Nik nodded slowly. Something like that.

“And you’re a doctor now?” Jane prompted.

Nik took a sip of his coffee, wishing it were something stronger. “I’m in my third year of my residency at Linden Falls Hospital.”

“Which department?”

“Emergency.”

“Emergency?” she whispered, and he knew he wasn’t imagining that tiny hitch in her voice.

Eighteen years ago, Nik’s dad’s heart had stopped when he was working at his job at an insurance agency over in Westbrook. His colleagues had called 911, but nobody in the small office of insurance salesmen had known enough about cardiac arrest to administer CPR. By the time the ambulance had arrived from across town, his dad was already gone.

It had been the worst day of Nik’s life. He’d been ten at the time, and for a dark couple of months, he’d wished he could die, too. Jane had come over every day after school to sit with him on the porch swing until his mom got home from her new job cleaning houses. They didn’t always talk—sometimes they’d listened to music, sometimes they’d just sat in silence—but she’d been there, through it all.

When he’d decided that he wanted to become an ER doctor so he could keep what had happened to his dad from happening to someone else, Jane had helped him research what he needed to do to get into medical school. And she’d been the one to grab the flyer about the EMT training from the police station bulletin board and encourage him to sign up .

She knew better than anyone how much this meant to him.

“You really did it.” Her blue eyes shone with happiness. “Nik, that’s amazing.”

“Thanks,” Nik said, with a sudden urge to tell her more. “This past year, I started a community outreach program that goes out to local schools and offices to teach them CPR.” He felt his lips curve upward. “I just found out this week that I landed a grant to provide free AEDs—defibrillators—for groups that agree to do the training.”

“You’re going to save so many lives.”

“I hope so.”

Jane’s smile slowly faded, overtaken by an emotion he couldn’t quite read. “I’m so glad it all worked out exactly the way it was supposed to,” she said, breathlessly. “The scholarship to Cornell. And now this.”

Nik hesitated before answering. It was true that his volunteer work as an EMT back in high school had landed him a college scholarship from the Linden Falls town council. A full ride to Cornell. But it hadn’t exactly worked out the way it was supposed to.

In fact, it spectacularly fell apart.

But if Jane wanted to keep secrets, then he could keep them, too. “Yep.
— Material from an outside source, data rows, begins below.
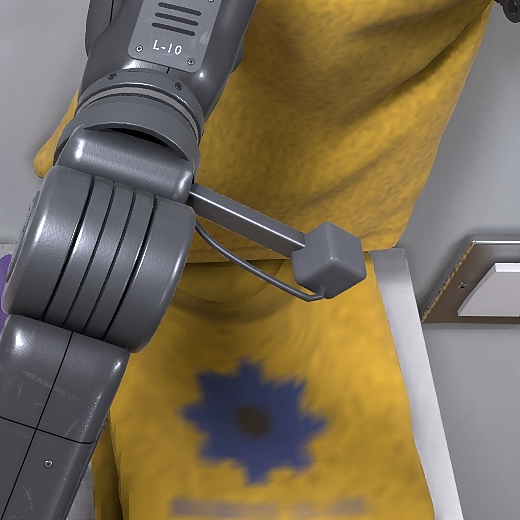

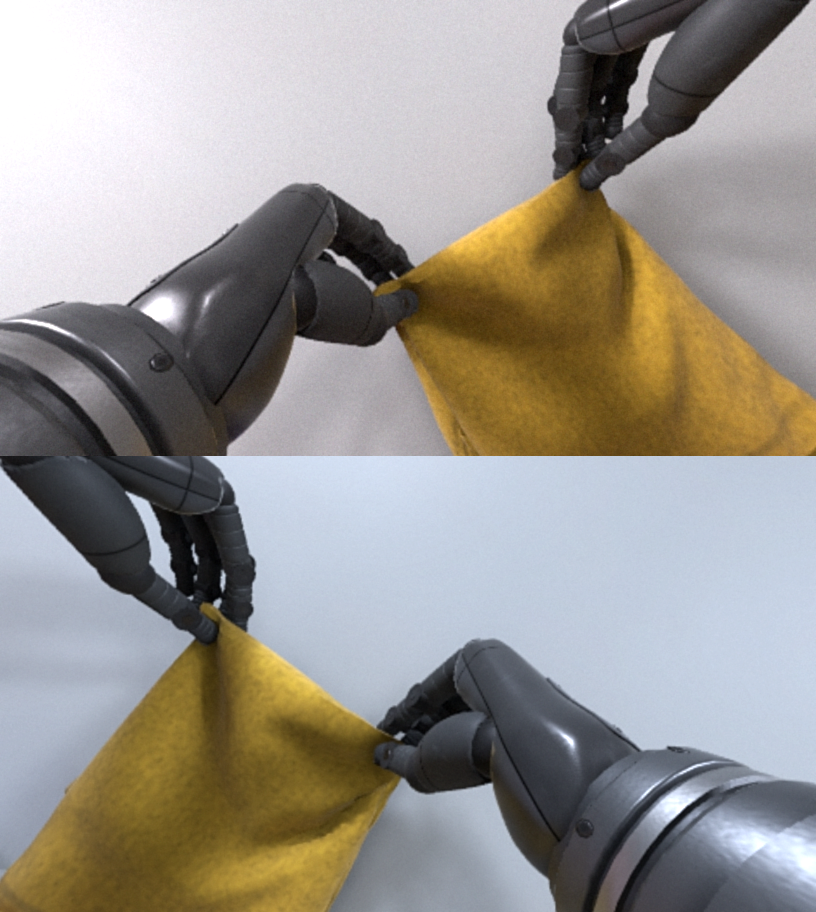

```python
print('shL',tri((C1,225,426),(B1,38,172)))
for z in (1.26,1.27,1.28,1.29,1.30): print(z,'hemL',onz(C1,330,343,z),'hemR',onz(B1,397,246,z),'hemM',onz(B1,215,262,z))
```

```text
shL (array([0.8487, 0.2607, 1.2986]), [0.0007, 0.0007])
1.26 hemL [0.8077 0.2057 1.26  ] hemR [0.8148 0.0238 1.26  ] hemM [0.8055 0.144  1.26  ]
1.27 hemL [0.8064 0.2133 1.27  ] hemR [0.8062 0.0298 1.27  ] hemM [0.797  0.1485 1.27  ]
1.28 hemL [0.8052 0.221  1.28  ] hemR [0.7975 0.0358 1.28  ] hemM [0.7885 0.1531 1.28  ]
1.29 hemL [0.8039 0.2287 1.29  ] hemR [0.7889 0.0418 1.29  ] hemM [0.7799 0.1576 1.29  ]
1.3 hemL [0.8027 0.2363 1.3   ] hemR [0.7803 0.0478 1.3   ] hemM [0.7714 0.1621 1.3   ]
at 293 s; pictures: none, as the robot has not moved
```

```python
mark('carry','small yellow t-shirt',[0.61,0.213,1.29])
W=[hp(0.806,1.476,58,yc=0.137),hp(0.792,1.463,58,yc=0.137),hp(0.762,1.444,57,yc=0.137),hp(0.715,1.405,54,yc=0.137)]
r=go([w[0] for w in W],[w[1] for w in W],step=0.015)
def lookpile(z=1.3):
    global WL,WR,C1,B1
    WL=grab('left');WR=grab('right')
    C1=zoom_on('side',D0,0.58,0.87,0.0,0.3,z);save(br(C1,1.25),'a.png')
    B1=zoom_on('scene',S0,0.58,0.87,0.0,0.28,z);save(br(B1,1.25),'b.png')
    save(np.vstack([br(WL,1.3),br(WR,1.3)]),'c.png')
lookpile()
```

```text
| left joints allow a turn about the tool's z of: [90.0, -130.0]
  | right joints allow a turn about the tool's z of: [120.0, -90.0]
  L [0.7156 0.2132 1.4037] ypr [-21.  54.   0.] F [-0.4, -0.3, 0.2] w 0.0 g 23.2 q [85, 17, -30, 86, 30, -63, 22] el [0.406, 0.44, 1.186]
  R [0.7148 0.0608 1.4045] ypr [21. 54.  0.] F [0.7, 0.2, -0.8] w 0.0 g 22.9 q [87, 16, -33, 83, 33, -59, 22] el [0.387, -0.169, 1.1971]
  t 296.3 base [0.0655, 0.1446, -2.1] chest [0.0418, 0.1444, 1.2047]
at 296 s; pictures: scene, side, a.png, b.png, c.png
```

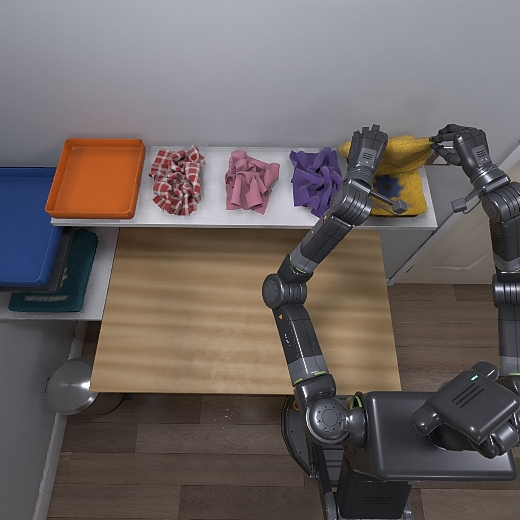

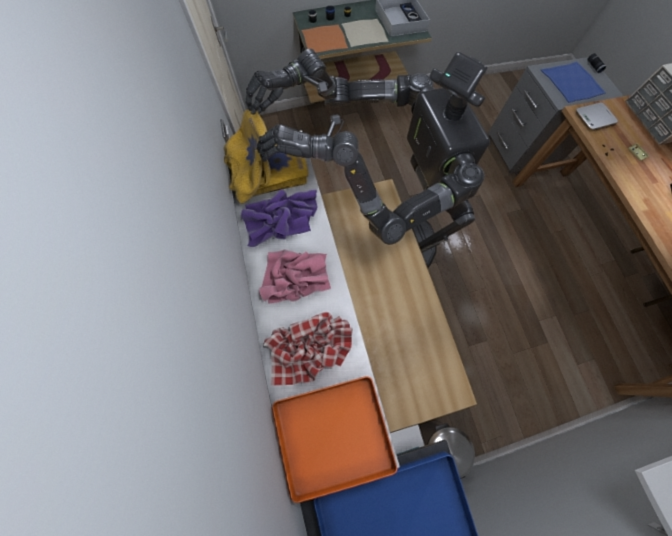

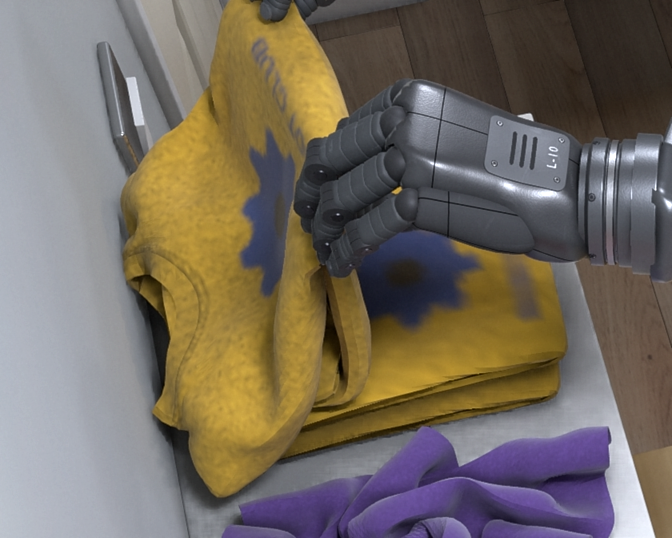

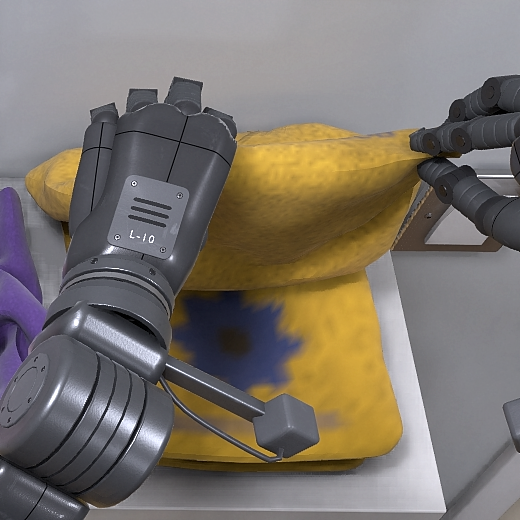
It all worked out exactly the way it was supposed to,” he repeated.

“Nik, I’m so proud of you.” She bit her lip. “Maybe I have no right to say that, but…” She took a shaky breath. “I really am.”

And damn it, here she was, stirring up all these emotions again. “I really love it,” he confided in a low voice. “It feels like I’m doing exactly what I’m meant to, you know?” Maybe his life hadn’t followed the flight path he’d mapped out a decade ago, but at least this part had landed in the right place.
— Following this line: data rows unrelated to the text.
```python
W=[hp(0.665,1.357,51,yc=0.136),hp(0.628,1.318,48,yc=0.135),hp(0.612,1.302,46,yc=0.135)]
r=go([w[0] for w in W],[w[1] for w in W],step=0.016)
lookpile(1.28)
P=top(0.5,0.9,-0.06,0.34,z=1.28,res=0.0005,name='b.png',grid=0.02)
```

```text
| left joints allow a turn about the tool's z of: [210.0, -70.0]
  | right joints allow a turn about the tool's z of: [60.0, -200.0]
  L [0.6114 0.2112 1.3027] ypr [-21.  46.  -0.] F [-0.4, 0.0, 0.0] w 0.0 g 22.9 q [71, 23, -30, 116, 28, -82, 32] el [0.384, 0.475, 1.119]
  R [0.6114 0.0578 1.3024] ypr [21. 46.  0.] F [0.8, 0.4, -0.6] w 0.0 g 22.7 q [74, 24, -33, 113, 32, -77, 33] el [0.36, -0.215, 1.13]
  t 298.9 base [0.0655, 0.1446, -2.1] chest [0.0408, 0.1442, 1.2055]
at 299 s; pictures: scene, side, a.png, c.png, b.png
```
To his surprise, Jane’s eyes filled.

Nik cocked his head. “Hey,” he murmured. “I didn’t mean to make you cry.”

Jane swiped at the moisture in her eyes. “I’m not crying.”

“You definitely are. What’s going on?”

She shook her head. “I’m just… I’m so relieved you’re happy.”

Nik blinked. Relieved? Had she worried that he wouldn’t be happy? He hated not knowing what she was thinking—that, somehow, he’d lost the right and had no idea why. He hated this distance between them.

A tear trickled from her eye and, before he could stop himself, Nik reached out to gently wipe it from Jane’s cheek. He half expected her to pull away, but instead, she leaned into him, turning her face into his palm.

And that’s when he knew. Just a few minutes ago, when she’d implied that maybe he’d gotten their relationship wrong all those years ago… that he’d gotten that night at the overlook wrong…

She was lying.

The connection between them had always been as natural as pulling air into their lungs. That hadn’t changed, and it wasn’t in the past. Since she’d taken off without a word, it was like they’d been holding their breath. And he realized, as their eyes connected, that for the first time in a decade, they could finally exhale.